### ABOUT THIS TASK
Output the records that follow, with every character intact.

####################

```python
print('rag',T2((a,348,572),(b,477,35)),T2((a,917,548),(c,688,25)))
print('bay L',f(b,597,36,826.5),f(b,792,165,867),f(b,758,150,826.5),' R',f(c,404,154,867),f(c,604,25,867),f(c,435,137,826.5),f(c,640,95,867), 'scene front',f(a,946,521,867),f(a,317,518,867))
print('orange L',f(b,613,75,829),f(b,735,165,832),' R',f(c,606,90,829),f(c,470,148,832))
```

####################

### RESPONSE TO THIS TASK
```python
print('rag',T2((a,348,572),(b,477,35)),T2((a,917,548),(c,688,25)))
print('bay L',f(b,597,36,826.5),f(b,792,165,867),f(b,758,150,826.5),' R',f(c,404,154,867),f(c,604,25,867),f(c,435,137,826.5),f(c,640,95,867), 'scene front',f(a,946,521,867),f(a,317,518,867))
print('orange L',f(b,613,75,829),f(b,735,165,832),' R',f(c,606,90,829),f(c,470,148,832))
```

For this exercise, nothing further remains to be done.